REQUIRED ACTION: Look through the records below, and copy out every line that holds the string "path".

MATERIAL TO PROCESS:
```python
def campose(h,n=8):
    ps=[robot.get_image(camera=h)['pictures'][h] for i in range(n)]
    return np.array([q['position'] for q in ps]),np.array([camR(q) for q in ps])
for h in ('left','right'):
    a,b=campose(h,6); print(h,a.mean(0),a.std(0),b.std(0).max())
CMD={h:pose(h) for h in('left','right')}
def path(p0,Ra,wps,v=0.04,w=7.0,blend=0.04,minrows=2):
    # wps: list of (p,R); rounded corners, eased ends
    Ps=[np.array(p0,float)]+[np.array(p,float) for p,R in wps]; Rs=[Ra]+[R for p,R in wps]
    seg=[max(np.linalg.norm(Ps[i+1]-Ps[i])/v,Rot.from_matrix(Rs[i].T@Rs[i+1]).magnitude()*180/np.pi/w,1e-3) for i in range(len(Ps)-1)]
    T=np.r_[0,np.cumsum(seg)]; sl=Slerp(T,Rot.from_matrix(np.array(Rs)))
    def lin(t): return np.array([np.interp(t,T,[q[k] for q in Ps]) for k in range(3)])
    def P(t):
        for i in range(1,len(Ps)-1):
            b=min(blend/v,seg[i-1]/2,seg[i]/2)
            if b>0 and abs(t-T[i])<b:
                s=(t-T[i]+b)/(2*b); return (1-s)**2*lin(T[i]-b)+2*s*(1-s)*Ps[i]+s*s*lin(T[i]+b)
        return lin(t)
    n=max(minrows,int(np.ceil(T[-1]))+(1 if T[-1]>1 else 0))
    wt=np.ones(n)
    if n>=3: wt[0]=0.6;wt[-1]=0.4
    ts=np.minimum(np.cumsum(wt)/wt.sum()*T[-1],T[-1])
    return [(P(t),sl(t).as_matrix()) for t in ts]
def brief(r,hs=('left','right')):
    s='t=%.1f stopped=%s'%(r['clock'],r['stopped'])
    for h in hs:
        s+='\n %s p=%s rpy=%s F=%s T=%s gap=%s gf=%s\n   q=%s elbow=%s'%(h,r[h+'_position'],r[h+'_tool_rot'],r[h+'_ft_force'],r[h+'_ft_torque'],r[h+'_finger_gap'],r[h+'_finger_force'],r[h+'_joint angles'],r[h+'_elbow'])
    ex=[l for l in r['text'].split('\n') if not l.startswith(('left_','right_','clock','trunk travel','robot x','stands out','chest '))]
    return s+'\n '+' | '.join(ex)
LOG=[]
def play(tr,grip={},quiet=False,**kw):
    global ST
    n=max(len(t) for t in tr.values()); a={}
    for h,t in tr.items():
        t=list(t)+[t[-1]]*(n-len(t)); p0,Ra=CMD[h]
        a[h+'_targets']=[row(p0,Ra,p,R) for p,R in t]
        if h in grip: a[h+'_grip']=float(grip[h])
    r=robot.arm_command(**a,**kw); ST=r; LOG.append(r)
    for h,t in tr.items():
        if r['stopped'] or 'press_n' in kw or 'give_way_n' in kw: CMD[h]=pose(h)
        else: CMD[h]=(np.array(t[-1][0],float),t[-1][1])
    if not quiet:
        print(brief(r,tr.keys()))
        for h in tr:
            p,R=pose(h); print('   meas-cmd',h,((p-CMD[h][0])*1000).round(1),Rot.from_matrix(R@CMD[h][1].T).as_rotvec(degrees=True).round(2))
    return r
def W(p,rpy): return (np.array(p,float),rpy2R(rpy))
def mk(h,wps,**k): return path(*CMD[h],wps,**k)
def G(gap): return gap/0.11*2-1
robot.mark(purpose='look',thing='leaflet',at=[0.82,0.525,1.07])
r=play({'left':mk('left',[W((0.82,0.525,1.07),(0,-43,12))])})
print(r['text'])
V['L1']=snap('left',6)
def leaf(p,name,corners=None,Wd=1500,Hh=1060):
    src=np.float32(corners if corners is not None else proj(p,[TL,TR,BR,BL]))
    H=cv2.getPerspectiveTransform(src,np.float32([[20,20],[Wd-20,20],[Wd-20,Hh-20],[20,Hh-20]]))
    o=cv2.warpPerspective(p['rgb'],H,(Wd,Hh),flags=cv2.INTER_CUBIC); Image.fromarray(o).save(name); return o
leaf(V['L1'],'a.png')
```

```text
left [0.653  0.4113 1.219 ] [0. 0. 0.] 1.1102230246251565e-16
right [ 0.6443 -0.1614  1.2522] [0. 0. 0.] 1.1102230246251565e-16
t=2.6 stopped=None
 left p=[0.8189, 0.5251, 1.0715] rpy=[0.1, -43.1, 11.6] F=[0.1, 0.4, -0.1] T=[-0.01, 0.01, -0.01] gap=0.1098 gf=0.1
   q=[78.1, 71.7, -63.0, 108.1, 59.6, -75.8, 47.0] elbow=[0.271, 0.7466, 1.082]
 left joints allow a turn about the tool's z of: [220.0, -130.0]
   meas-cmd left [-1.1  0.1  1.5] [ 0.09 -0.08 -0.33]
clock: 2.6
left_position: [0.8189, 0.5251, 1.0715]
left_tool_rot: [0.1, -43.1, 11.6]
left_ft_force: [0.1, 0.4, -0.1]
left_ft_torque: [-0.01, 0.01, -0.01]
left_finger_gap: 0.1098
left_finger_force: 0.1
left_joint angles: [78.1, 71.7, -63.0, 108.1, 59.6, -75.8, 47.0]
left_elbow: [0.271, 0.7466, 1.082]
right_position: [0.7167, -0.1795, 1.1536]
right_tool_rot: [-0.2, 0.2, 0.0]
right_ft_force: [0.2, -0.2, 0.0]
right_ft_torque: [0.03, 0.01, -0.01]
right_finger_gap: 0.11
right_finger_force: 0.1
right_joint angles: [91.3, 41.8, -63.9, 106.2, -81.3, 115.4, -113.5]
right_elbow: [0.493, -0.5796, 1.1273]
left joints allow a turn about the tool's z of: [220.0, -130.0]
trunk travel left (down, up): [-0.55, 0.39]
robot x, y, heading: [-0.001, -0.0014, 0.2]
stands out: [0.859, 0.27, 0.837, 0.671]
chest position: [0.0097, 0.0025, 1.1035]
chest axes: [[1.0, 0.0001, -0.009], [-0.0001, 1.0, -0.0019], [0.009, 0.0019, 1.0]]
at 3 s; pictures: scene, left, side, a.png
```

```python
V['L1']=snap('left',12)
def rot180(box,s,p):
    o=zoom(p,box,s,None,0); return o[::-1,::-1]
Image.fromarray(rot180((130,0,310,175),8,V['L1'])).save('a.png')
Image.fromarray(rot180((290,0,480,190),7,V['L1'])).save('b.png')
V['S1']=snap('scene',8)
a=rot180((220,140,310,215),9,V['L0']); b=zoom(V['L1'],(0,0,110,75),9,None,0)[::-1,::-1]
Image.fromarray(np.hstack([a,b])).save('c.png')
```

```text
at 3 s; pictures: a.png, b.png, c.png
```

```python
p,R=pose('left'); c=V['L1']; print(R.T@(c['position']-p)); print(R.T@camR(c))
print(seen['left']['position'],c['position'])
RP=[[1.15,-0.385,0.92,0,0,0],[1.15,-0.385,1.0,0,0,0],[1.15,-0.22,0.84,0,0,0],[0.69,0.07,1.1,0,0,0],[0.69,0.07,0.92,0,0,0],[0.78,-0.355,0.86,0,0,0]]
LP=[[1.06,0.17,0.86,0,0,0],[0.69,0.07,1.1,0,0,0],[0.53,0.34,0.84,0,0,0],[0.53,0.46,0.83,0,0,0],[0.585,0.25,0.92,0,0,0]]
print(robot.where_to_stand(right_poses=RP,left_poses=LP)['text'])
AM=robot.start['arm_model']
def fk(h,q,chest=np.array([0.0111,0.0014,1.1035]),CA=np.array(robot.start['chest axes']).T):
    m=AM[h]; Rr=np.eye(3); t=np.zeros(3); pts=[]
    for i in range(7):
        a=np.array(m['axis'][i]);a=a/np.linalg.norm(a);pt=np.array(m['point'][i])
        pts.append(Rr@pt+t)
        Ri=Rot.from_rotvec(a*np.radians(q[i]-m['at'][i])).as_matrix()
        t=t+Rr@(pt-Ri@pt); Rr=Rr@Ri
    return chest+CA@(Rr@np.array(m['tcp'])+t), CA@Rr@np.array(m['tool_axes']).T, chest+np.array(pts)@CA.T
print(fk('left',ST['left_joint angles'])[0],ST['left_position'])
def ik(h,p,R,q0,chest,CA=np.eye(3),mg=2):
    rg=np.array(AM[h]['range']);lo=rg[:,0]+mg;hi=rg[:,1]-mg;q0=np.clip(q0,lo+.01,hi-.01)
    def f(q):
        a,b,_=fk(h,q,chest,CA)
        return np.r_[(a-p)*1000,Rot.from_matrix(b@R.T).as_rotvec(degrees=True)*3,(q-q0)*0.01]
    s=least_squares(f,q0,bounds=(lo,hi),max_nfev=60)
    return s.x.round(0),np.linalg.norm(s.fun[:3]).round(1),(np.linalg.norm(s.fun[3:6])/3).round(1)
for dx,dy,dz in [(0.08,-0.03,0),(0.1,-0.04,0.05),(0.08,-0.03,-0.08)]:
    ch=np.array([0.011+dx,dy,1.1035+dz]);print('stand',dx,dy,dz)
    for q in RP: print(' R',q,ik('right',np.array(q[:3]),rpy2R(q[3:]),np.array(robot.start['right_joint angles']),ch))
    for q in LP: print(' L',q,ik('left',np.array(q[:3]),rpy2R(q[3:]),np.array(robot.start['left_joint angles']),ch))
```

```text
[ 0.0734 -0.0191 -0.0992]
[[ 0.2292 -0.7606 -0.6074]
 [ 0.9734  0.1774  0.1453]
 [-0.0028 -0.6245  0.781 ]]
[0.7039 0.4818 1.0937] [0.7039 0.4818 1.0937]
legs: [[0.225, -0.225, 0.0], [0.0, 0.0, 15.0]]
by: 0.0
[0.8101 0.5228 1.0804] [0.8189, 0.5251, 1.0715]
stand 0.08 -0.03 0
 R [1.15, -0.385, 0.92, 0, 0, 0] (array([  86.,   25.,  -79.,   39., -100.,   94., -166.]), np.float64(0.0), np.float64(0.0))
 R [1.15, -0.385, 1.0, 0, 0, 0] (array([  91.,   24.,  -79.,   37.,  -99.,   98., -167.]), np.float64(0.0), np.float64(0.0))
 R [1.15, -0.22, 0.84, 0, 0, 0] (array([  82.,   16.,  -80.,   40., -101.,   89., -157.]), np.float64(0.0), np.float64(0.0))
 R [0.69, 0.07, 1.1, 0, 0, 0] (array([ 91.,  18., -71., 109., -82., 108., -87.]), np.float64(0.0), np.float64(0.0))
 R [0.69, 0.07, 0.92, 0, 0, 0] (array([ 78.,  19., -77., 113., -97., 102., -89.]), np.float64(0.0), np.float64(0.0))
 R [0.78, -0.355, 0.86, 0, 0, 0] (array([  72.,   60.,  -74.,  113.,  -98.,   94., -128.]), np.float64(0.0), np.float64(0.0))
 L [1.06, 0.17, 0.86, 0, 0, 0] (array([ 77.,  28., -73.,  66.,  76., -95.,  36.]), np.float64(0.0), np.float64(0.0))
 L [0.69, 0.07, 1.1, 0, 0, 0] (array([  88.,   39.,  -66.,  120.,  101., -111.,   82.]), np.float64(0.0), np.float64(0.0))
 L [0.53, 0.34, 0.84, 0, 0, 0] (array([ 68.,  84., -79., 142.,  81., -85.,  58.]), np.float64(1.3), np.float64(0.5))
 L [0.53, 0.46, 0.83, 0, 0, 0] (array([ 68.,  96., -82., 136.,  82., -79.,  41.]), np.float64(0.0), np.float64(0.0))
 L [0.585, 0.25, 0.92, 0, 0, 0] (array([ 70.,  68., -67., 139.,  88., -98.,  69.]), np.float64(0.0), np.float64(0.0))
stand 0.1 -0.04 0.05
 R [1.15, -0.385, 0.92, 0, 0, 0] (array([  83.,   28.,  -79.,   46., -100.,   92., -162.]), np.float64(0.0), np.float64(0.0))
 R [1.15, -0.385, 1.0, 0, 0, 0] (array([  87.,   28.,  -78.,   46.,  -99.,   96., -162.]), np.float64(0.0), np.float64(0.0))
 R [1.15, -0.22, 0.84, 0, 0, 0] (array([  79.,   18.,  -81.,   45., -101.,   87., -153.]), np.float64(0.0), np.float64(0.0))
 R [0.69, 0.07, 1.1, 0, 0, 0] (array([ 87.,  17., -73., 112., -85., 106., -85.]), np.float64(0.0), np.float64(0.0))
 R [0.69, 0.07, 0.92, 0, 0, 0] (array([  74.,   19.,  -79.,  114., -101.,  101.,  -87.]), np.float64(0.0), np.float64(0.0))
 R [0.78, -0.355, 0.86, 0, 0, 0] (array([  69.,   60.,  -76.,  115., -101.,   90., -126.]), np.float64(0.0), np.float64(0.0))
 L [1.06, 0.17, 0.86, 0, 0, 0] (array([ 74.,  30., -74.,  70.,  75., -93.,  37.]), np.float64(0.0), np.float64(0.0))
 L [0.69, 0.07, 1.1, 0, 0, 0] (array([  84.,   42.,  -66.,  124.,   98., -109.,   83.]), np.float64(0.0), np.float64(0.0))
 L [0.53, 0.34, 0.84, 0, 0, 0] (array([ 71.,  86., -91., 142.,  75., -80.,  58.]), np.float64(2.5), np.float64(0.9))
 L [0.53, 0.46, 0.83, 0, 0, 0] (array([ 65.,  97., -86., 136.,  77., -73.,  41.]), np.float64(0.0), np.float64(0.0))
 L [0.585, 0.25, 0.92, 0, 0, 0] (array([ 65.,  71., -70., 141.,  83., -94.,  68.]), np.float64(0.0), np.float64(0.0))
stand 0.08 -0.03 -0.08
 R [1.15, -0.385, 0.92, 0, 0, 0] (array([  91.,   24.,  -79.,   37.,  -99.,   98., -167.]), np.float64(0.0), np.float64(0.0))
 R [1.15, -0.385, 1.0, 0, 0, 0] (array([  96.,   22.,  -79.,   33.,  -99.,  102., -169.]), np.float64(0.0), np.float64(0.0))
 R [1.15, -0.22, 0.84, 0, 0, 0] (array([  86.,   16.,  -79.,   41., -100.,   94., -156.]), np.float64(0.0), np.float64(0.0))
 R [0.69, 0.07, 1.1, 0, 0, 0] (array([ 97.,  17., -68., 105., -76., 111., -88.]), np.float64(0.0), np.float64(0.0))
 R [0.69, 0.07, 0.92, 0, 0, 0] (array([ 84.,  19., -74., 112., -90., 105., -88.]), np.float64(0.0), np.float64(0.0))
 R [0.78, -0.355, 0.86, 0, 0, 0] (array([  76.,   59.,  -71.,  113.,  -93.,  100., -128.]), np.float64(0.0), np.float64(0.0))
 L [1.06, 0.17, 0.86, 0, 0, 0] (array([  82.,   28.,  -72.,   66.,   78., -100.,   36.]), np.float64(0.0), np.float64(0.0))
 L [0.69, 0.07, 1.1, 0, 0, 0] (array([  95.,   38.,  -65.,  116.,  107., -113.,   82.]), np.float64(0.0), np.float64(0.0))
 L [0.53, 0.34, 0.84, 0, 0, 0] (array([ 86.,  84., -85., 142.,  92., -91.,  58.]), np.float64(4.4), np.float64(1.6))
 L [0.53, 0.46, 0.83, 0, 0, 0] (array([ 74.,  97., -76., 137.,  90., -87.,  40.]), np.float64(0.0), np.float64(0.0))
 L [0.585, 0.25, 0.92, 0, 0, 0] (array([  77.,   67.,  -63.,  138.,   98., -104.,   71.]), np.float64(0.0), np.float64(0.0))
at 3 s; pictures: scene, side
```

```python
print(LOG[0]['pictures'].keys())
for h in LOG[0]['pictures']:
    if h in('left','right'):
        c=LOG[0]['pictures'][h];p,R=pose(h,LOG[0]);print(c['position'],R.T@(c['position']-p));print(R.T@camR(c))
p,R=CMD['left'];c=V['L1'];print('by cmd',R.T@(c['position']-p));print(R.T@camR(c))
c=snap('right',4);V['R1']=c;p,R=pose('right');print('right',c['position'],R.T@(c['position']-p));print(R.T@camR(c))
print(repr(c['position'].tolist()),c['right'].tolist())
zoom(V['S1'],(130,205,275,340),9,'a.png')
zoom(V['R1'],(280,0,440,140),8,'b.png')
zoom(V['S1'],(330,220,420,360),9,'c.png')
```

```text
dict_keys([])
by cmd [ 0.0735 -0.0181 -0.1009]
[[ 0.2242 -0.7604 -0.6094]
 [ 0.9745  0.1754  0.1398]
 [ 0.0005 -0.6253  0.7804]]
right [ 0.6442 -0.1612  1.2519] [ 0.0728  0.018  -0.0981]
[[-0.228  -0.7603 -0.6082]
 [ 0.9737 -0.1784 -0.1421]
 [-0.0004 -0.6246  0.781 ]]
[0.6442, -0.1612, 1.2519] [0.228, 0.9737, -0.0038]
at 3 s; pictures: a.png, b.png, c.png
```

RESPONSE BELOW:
def path(p0,Ra,wps,v=0.04,w=7.0,blend=0.04,minrows=2):
def mk(h,wps,**k): return path(*CMD[h],wps,**k)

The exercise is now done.